The ruling today is a huge boost to business owners that have for long argued that their money is unnecessarily held up at URA as cases drag on for years at the Tax Appeals Tribunal. It is, however, a blow to URA that has been collecting this money before one could challenge its decisions.
Fuelex Uganda limited challenged requirement to first pay 30% of tax in dispute before challenging tax assessment by URA
Taxpayers
disputing assessments by Uganda Revenue Authority will no longer be required to
deposit 30 per cent of the amount in dispute before launching a challenge at the Tax
Appeals Tribunal (TAT).
Section
15 of the Tax Appeals Tribunal Act requires a company or any taxpayer who disputes a tax bill to deposit 30 per cent of the
money in dispute to URA before launching a challenge. But the Constitutional Court Judges led by Alfonse Owiny-Dollo ruled that
the requirement was unconstitutional and went against a constitutional provision
that guarantees everyone a fair hearing.
In
a majority ruling on Friday, Justices Alfonse Owiny Dollo, Kenneth Kakuru,
Egonda Ntende and Ezekiel Muhanguzi said that the requirement for payment of
30 per cent before challenging URA assessments contravenes Article 44 (c) of the
Constitution. The cited article guarantees everyone to a fair hearing.

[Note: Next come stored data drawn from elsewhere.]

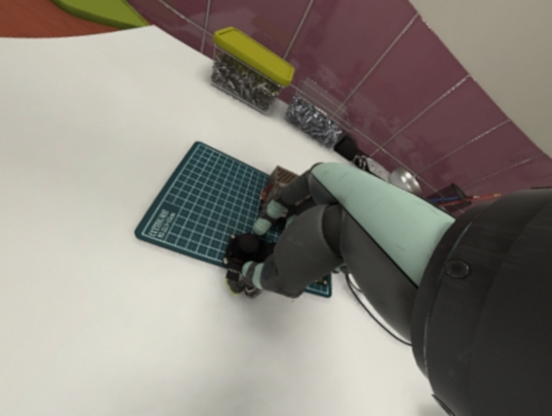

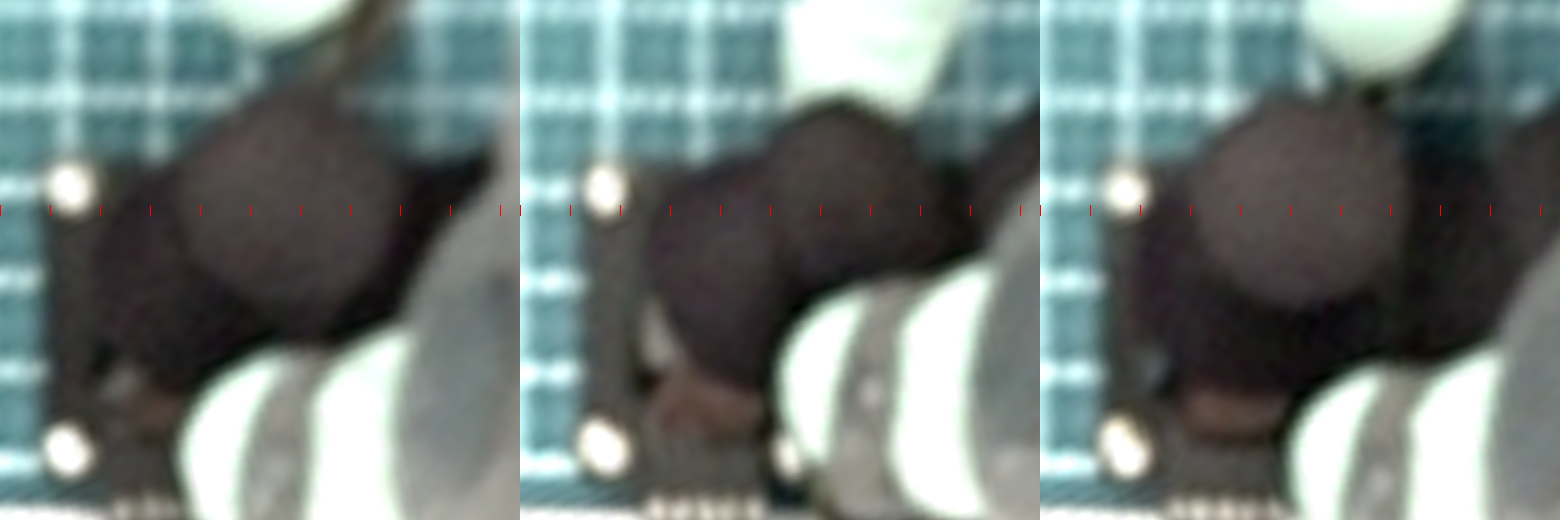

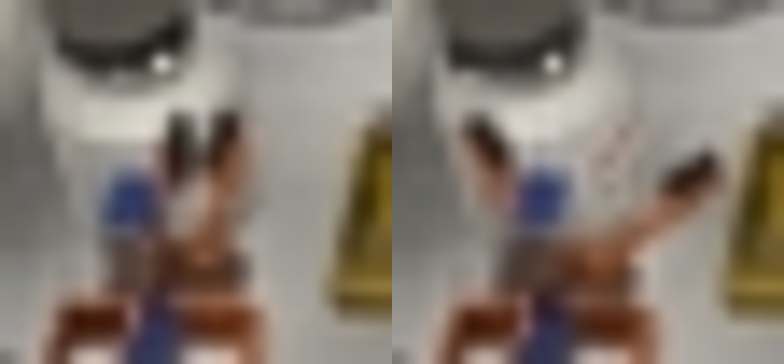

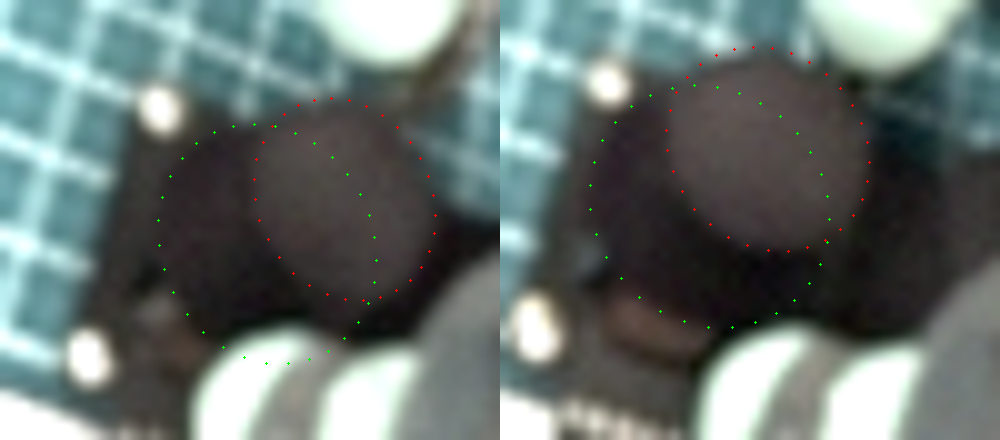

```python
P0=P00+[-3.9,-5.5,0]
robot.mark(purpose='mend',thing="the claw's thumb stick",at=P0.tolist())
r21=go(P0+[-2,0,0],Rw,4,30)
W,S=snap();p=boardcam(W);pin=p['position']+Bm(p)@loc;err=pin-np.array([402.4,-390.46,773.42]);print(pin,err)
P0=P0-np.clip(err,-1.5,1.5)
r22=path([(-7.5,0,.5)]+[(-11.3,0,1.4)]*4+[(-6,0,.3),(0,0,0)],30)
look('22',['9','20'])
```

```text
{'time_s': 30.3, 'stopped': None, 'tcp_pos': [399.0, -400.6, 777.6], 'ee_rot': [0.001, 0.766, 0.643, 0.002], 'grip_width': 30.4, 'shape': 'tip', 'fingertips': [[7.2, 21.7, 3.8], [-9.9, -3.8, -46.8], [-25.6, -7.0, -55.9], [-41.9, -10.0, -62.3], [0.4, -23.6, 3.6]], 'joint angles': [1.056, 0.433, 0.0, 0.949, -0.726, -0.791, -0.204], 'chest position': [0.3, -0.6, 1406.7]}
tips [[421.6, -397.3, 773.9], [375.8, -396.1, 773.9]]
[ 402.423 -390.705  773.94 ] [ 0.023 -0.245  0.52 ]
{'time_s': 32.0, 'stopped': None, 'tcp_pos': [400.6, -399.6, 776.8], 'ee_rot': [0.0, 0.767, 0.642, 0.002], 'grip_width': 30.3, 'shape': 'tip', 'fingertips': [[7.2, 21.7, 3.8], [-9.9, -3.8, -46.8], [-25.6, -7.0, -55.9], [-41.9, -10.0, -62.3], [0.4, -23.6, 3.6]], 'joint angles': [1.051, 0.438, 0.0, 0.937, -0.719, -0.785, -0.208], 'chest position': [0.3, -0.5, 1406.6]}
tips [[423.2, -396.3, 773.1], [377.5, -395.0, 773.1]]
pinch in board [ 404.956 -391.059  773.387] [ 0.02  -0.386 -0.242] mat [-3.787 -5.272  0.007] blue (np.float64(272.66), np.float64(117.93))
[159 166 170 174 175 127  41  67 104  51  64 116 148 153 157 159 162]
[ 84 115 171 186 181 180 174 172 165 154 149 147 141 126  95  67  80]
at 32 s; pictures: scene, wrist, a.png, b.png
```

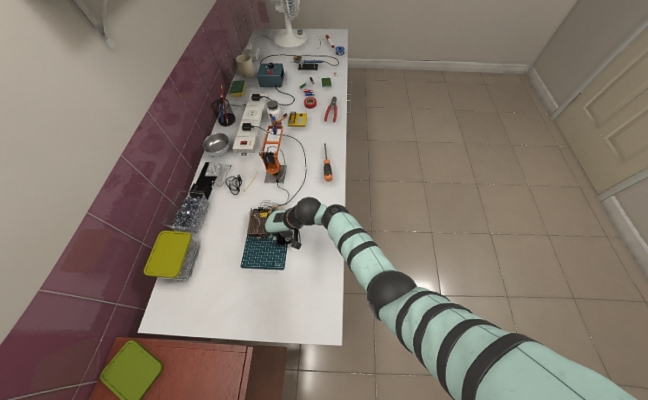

The ruling today is a huge boost to business owners that
have for long argued that their money is unnecessarily held up at URA as cases
drag on for years at the Tax Appeals Tribunal. It is, however, a blow to URA that has been collecting this
money before one could challenge its decisions.
It is an outcome of a petition lodged by Fuelex
Uganda Limited, in 2009 after it was presented with a tax bill of 160.5 million Shillings
by URA. URA said Fuelex had not paid the money between June 2005 and September
2006. But Fuelex
objected to the tax bill, but it had to deposit 30 per cent of the disputed amount before challenging it at the Tax Appeals Tribunal.
In
the Constitutional Court, Fuelex argued that the provision clearly offends the
rule of law provisions in the Constitution which guarantee equal access to justice
for everyone and negates all forms of equity known to the law.
On its side, URA argued that Fuelex had not paid the
requisite 30 per cent of the tax it had objected to prior to lodging the objection
hence the application was incompetent. The court rejected this.
Only
Justice Hellen Obura dissented the majority ruling, arguing that there was no
need to make reference to the constitutionality of the payment of 30 per cent of the
tax in dispute because the Supreme Court had upheld it. She
awarded costs to the Uganda Revenue Authority.
The
declaration of payment of 30 per cent tax in dispute before challenge comes at heals
another ruling last month where the Tax Appeals Tribunal itself said companies can pay the money in instalments.